China-US relations will no longer be the same
https://www.globaltimes.cn/content/1185584.shtml?fbclid=IwAR1SVO3JlFJn2GfEI2C5eyieNyJTBEy3e8QYa8TuTljkxgiMDFRxtmDPSoc It is beyond the Chinese people’s imagination that China-US relations have become what they are today. The epidemic outbreak brings new shocks, and the turbulence in relations between the two countries is likely to be more severe. No one in China wants that.
Some held the view that China brought this on itself. Those people said China should fully demonstrate its goodwill toward the US and make major concessions in the hope of regaining the trust of the US and putting the relationship back on track.
Those people are so naïve to believe that it is China that has ruined the China-US relationship and as long as China fundamentally changes its attitude, bilateral ties can improve significantly. There are profound and complex reasons for the deterioration of China-US relations. The biggest driving force behind the change in US attitude toward China is the constant change of the strength pattern between China and the US. The US does not accept the possibility of China becoming a parallel and equal force. This is the fundamental reason.
Many people say that in the 1980s, the relationship between China and the US was so good. Why can’t that atmosphere be recovered? In the 1980s the Soviet Union was the No.1 enemy of the US, and a weak China at that time was the one the US was trying to win over. China’s strategic position was as comfortable as India’s is today, and the US adopted a broadly supportive policy towards China. Today, the situation is quite different. A stronger China is seen by Washington as its top strategic rival, and some US politicians are even thinking of roping in Russia to contain China.
If, as they imagine, the US were to return to its old attitude towards China, the first thing China needs to do is to turn back the clock of development by more than 20 years, and go further to reassure the US. This means that China must first stop its high-tech progress and let the US take the lead in all-round scientific and technological development. China has to focus only on low-end industries, unable to compete with the US and the West in high-end manufacturing.
These are not enough. It also means that China needs to fully accept US dominance over the Taiwan question.
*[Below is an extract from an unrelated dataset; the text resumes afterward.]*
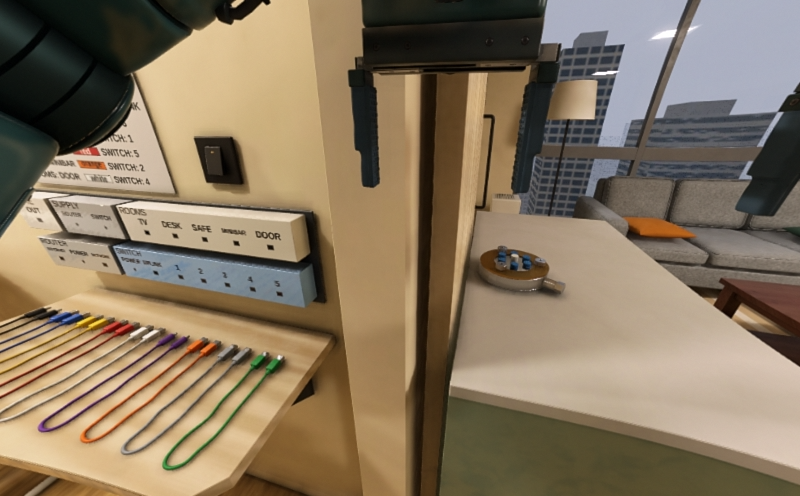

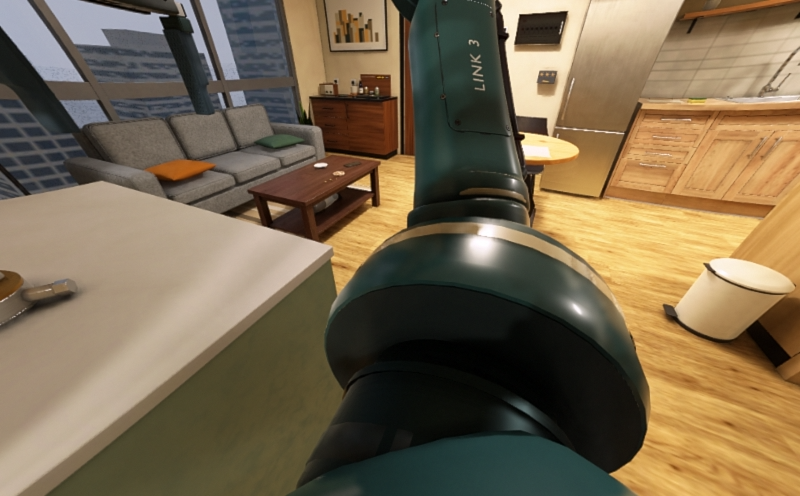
China should also accept international arbitration on the South China Sea issue and dismantle its new facilities on Nansha Islands. Beijing will have to accept the arrangement of Washington over questions of Tibet, Xinjiang and Hong Kong of China.
Ultimately, the US would also demand that China impose significant self-limits on its development of nuclear weapons and strategic strike capabilities.
Do you think China can back down on these issues? And where does this end? Did the US let Russia off the hook after the collapse of the Soviet Union? No. Russia inherited the Soviet nuclear weapons, which did not reassure the US. The US has spared no effort to further weaken Russia and squeeze its strategic space.
What the US really wants to do is weaken China so that it completely loses its strategic competitiveness against the US. The US won’t stop until China is brought to its knees and crippled.
Unfortunately, US strategic vigilance against China is fully activated and the reality is that we can’t go back.
It’s meaningless to look back at the old China-US relations. We have to look forward with the strength of realism, accept the challenges we will face as a great power, and meet the challenges of the future with new will and wisdom.
China’s endurance is no longer the same as it was 20 or 30 years ago. We have a unique Chinese philosophy of resistance to pressure. We will not become a second Soviet Union, nor will we provoke the antagonism and confrontation between China and the US from our side. China ‘s way of safeguarding its core interests will be brand new, and we need to surprise history.